C’était assez bien vu. Ni tout à fait intellectuel critique, ni simple suppôt du pouvoir, l’intellectuel d’ambiance est celui qui élargit le champ, qui l’élargit si démesurement, que tout en est très vite noyé. Les exemples qu’en donne Viellescazes, puisé chez Patrick Boucheron et Marielle Macé,  sont particulièrement cruels, entre l’un qui répète qu’il va falloir prendre la mesure des attentats de 2015, mais dont “nous ne savons pas où il en est de sa réflexion. Nous avions pris date mais, depuis, de nombreux autres événements ont sollicité son attention, tout récemment encore, l’incendie de Notre-Dame de Paris”. Et l’autre dont la pensée est méchamment ramenée à sa mécanique incantatoire : “Comment entendre […] le discours de l’eau – et notamment ce que le silence terrifiant de la Méditerranée a bel et bien à dire ? Il suffit peut-être de l’interroger, de l’inviter à comparaître. Par exemple à comparaître au procès en responsabilité des vies perdues sur nos côtes, qu’il faudra bien tenir un jour.”  “En attendant que la Méditerranée comparaisse devant la CPI, on pourra lui suggérer de porter plainte pour euphémisation” lui réplique Viellescazes. 

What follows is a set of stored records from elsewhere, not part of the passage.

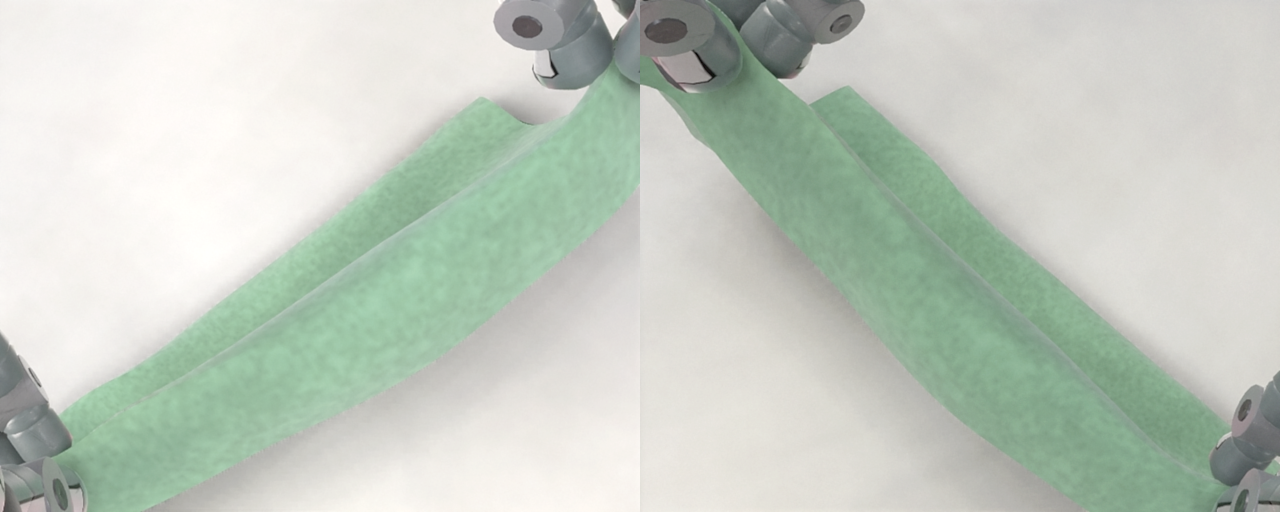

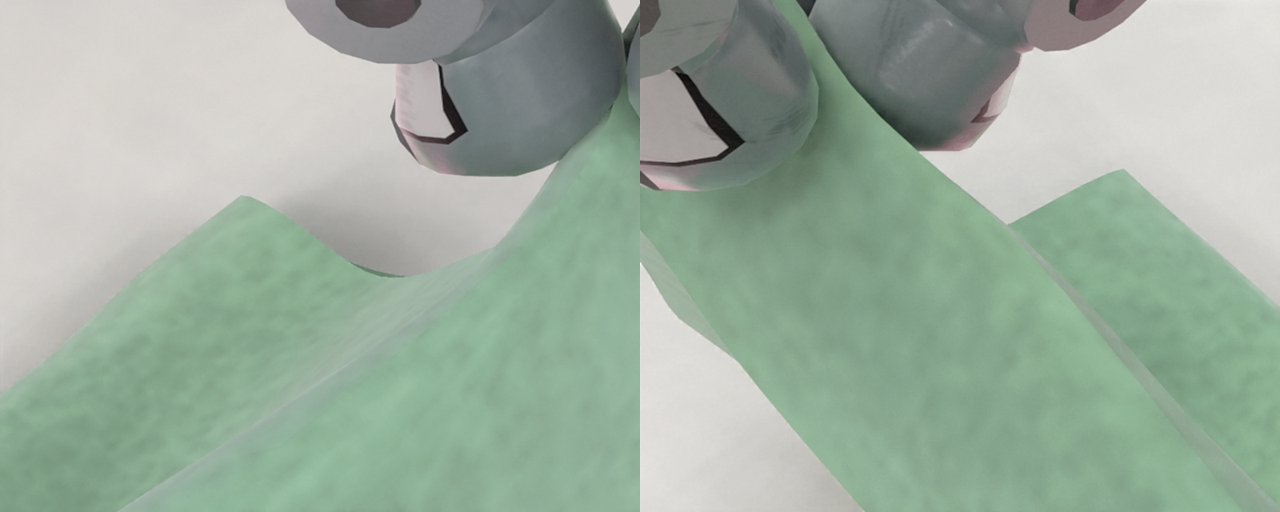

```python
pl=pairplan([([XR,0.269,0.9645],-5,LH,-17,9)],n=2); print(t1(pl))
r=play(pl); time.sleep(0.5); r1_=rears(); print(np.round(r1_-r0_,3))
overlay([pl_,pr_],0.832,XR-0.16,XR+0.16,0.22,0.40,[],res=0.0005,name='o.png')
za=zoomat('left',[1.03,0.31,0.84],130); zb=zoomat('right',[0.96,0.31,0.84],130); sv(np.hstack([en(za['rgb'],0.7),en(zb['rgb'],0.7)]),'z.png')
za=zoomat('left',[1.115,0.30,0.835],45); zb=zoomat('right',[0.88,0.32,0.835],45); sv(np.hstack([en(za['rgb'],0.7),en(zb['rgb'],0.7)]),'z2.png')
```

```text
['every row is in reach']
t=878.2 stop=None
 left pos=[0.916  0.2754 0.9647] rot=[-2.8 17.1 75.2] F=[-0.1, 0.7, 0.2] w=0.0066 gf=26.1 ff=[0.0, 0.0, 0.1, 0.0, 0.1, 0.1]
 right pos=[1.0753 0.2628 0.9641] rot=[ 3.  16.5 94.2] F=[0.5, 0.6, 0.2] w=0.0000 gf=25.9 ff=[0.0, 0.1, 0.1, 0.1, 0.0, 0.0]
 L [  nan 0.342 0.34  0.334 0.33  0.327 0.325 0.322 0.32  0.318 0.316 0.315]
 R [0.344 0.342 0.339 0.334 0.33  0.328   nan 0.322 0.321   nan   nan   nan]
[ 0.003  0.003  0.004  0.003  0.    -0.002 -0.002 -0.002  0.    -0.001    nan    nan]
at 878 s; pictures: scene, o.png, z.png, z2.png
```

Et soudain, moi pour qui le génie comique d’un Lordon m’est encore plus étranger que celui de Coluche, j’ai éclaté de rire. Et sincèrement, je n’aurais pas cru que l’extrême-gauche saurait me faire cet effet un jour, comme avec cet autre aphorisme digne de La Bruyère : “Dès lors, il est possible de faire l’éloge du comité invisible, de vanter l’action des collectifs militants sur les ZAD, à Calais et ailleurs, tout en votant Macron aux deux tours de la présidentielle.” Je ne dis pas que c’est ce que j’ai fait, mais j’ai bien écrit une pièce sur Calais, et la pique n’était pas loin de m’atteindre.

Il m’a fallu un véritable sursaut dialectique pour me départir de cette situation désagréable : je me fondais peut-être un peu trop au décor, mais en attendant, celui-ci craquait de partout, et ce qu’on voyait reparaître au loin, c’était le fantôme du marxisme — et son passage problématique, benjaminien, de philosophie de l’histoire à celui d’esthétique : son passage de l’hégémonie intellectuelle au dandysme, autre nom de son glissement vers l’extrême-gauche, et unique mode sous lequel il pouvait sans doute me revenir.